Por ironia do destino, talvez justiça divina ou apenas as instituições democráticas funcionando corretamente, o ex-presidente Jair Bolsonaro se tornou inelegível nesta sexta-feira, 30 de junho, no julgamento de um evento transmitido pela TV Brasil. Ainda cabe recurso da defesa.
A decisão do Tribunal Superior Eleitoral foi por cinco votos contra Bolsonaro e dois favoráveis. Apenas os ministros Raul Araújo e Nunes Marques tentaram livrar o ex-presidente. A condenação a 8 anos de inelegibilidade é por abuso de poder político e uso indevido dos meios de comunicação. No caso, a TV pública.
O julgamento se refere à reunião que Bolsonaro fez no dia 18 de julho com dezenas de embaixadores no Palácio da Alvorada e fez acusações contra o sistema eleitoral brasileiro, sem apresentar provas. A denúncia apresentada pelo PDT faz referência à transmissão, ao vivo, de todo o evento pela TV Brasil, com duração de 47min20s. O vídeo agora aparece como “oculto” no YouTube, pois foi retirado do ar a pedido da justiça no decorrer do processo.

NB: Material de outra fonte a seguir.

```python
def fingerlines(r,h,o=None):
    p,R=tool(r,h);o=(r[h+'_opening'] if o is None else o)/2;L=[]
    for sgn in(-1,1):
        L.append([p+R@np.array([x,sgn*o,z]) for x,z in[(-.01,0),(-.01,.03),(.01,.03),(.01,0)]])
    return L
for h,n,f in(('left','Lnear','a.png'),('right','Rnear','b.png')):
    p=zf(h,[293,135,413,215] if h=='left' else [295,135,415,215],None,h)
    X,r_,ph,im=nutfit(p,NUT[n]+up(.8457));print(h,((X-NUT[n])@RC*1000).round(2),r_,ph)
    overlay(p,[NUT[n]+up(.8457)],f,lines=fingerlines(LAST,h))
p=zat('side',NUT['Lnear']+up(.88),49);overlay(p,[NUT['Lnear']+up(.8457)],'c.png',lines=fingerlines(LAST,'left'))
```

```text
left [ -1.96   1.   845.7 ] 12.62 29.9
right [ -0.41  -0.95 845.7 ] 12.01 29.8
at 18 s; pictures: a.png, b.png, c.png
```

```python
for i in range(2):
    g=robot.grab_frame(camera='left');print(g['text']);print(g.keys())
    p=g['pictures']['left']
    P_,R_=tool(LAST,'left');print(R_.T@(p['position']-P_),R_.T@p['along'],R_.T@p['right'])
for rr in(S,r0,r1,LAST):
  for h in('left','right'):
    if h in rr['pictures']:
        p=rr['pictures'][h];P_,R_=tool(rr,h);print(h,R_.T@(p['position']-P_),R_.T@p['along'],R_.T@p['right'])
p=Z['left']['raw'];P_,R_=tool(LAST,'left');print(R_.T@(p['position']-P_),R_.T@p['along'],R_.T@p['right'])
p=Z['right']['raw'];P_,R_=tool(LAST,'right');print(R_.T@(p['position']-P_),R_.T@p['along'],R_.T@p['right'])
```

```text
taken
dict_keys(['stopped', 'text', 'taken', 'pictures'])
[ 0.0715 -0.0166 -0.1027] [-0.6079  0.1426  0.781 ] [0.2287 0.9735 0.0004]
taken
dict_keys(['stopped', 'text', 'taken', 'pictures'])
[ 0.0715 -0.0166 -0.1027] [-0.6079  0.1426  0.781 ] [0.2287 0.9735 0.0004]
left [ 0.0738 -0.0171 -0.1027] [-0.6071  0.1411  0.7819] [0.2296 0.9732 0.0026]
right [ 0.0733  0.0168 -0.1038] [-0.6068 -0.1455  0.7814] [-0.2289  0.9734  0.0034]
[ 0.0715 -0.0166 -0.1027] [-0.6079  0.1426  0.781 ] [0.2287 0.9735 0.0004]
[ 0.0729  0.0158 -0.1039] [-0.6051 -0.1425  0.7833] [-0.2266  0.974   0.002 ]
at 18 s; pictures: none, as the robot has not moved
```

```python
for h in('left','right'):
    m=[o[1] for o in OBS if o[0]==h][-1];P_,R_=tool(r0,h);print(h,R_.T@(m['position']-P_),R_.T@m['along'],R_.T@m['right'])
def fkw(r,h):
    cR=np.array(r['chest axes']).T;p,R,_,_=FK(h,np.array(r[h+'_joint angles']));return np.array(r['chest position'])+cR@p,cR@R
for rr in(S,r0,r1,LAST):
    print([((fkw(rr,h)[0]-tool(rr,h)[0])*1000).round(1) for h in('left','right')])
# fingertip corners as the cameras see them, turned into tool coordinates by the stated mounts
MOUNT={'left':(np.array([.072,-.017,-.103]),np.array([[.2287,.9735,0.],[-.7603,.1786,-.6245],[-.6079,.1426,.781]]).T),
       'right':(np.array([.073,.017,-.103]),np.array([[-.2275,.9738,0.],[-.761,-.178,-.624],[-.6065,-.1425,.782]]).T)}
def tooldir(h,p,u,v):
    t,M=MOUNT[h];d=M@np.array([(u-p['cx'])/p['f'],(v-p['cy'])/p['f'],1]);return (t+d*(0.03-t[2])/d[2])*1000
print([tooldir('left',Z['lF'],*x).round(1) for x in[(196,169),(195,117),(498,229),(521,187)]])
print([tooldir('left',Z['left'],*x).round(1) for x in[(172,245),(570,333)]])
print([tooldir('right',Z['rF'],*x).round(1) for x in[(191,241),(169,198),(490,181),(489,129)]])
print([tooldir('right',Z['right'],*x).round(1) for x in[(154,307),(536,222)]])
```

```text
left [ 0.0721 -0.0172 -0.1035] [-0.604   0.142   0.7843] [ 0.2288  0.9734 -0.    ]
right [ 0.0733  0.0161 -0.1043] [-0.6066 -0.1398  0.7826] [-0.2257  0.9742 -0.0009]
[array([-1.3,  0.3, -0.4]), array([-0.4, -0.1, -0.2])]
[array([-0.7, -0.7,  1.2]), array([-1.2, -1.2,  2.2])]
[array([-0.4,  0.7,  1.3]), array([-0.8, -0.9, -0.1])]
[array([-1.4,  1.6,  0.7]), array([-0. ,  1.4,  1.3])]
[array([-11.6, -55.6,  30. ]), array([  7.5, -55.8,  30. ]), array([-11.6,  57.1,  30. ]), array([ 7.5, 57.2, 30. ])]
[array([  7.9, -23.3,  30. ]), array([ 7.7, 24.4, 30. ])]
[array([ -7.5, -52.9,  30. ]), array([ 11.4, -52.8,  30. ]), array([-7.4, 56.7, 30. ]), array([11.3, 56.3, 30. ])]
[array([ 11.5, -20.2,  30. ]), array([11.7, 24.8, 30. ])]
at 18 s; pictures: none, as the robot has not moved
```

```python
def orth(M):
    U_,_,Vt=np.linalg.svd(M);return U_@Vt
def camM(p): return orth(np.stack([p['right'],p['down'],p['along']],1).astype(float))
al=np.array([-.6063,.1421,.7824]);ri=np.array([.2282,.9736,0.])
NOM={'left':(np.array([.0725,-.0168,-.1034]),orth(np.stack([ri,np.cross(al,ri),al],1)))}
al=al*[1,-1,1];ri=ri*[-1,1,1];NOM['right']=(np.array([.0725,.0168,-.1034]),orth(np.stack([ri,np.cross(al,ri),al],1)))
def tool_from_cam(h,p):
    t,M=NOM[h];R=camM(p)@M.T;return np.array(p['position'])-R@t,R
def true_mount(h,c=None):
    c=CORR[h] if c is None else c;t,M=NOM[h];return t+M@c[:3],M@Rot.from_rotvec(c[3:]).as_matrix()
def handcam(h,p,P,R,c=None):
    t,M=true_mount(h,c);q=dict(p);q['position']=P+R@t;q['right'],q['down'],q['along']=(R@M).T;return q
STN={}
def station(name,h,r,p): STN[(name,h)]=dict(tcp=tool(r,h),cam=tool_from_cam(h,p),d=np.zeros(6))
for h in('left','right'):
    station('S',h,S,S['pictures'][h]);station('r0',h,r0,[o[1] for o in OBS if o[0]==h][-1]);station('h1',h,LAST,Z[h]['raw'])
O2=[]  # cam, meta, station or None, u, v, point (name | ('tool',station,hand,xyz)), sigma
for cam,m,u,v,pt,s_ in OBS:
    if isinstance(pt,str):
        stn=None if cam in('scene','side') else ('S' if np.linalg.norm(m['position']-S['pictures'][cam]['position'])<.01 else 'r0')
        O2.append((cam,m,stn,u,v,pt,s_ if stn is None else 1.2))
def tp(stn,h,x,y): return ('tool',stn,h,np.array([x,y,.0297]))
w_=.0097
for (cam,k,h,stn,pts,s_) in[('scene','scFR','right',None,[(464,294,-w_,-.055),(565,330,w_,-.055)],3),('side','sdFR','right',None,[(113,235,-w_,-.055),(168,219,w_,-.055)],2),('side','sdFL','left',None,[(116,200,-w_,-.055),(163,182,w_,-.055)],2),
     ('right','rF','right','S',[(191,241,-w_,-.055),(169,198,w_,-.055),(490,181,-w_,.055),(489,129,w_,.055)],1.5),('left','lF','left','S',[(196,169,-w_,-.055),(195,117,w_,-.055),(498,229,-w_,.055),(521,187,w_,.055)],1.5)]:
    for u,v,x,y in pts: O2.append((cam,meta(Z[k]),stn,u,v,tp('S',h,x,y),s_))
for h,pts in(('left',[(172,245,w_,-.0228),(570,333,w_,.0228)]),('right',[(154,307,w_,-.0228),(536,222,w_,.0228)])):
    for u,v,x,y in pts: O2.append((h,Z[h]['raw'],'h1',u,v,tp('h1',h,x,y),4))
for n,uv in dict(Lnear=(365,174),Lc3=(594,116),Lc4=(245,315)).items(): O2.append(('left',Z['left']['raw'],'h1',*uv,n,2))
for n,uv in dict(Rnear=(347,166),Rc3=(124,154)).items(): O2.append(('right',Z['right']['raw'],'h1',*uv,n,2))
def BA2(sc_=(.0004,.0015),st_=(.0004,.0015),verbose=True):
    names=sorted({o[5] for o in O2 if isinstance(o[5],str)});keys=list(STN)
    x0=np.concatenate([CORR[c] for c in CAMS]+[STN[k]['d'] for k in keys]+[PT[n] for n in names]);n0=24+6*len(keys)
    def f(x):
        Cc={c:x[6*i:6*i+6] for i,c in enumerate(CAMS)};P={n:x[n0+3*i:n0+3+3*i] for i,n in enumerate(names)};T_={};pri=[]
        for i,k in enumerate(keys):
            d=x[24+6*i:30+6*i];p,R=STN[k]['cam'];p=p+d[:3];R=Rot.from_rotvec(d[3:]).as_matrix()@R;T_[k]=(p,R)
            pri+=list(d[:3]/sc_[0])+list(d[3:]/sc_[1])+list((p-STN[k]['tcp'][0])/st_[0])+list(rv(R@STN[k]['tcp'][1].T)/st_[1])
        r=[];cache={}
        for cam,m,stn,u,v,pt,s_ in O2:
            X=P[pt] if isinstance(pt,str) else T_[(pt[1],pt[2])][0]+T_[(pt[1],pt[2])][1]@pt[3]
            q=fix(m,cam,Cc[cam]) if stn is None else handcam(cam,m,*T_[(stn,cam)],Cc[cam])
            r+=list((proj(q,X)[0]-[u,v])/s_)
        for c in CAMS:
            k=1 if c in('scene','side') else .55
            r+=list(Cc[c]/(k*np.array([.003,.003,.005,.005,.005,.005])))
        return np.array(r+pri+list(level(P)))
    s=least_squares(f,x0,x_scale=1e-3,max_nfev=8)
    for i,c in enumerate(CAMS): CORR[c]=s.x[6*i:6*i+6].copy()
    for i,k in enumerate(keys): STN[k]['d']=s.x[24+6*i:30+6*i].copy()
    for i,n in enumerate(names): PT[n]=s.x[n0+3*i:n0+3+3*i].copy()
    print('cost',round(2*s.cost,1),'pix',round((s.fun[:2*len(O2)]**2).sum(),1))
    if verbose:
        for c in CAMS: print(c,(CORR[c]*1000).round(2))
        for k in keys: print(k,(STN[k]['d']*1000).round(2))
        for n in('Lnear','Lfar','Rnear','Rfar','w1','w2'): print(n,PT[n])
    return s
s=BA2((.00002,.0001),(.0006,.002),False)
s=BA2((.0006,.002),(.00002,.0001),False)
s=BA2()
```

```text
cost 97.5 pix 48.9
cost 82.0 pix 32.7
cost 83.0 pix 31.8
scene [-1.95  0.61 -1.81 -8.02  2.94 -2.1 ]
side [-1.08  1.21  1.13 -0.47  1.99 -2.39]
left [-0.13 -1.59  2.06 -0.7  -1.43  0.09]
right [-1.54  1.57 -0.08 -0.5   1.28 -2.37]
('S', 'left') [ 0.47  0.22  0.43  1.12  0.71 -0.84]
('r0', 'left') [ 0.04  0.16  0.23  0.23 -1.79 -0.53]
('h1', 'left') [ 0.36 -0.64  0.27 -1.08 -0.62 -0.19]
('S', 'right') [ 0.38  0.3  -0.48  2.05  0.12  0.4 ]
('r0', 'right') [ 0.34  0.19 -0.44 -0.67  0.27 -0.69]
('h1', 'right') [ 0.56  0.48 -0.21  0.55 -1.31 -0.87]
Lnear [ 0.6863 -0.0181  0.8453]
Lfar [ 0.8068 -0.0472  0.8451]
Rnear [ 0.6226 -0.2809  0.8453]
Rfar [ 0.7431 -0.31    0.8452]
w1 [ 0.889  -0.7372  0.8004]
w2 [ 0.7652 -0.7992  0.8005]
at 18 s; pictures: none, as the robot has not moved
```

O evento ocorreu dentro do período em que a transmissão de pronunciamentos de autoridades em veículos de comunicação são proibidos pela Lei Eleitoral.
EBC não se posiciona
Os veículos da EBC noticiaram o julgamento e deram na manchete a condenação. Porém, as reportagens apenas mencionam o fato do evento em julgamento ter sido transmitido pela TV Brasil, como no texto da Agência Brasil:
“Além de ser realizado no Alvorada, o evento foi transmitido pela TV Brasil, emissora de comunicação pública da Empresa Brasil de Comunicação (EBC).”
O mesmo se repete na Radioagência Nacional e na própria TV Brasil. Destacamos uma fala do presidente do TSE, ministro Alexandre de Moraes, que cita a TV Brasil em seu voto a favor da inelegibilidade de Bolsonaro:
“Toda a produção foi feita para que a TV Brasil divulgasse mas, mais do que isso, para que a máquina existente de desinformação nas redes sociais multiplicasse essas informações, para que se chegasse diretamente ao eleitorado, como chegou”.
Ou seja, no entendimento do ministro, a TV Brasil serviu de palanque eleitoral para a rede de desinformação operada pelo bolsonarismo.
Caberia, portanto, um editorial da EBC ou, no mínimo, uma nota explicativa sobre o caso. Nem que fosse para dizer que a gestão mudou e que o uso indevido dos meios de comunicação para fins eleitorais não voltaria a acontecer nos veículos públicos. Mas nada foi dito pela EBC e permanece a prática da falta de transparência e síndrome de avestruz, apesar do novo governo e da nova gestão da empresa.
Uso e abuso
Como esta Ouvidoria Cidadã da EBC denunciou, o governo Bolsonaro transformou a emissora pública em um aparato de propaganda política e promoção pessoal do presidente. Além do caso julgado, publicamos análise de outros dois crimes eleitorais envolvendo transmissões do governo pela TV pública durante o período eleitoral e desequilíbrio na cobertura.
Na primeira semana de campanha eleitoral na TV, mostramos que a EBC utilizou os telejornais diários para privilegiar as inserções do presidente e então candidato à reeleição na TV Brasil. A cobertura somou 27min41s de aparições de Jair Bolsonaro no Brasil em Dia, Repórter Brasil Tarde e Repórter Brasil Noite apenas de 22 de agosto a 3 de setembro, sem contar as aparições em reportagens sobre agenda dos candidatos à Presidência.
Outra estratégia foi veicular diversas entrevistas com ministros dadas ao radiojornal da comunicação de governo A Voz do Brasil no Repórter Brasil Noite, nas quais as autoridades faziam propaganda aberta dos atos do governo, somando quase 7 horas de exposição durante o período eleitoral no principal telejornal da TV pública.
Crimes eleitorais utilizando a TV Brasil não faltam. Que continuem os processos e que sirvam de lição para que todo e qualquer governo entenda a importância da comunicação pública. E que se faça de fato a separação da comunicação de governo dentro da EBC.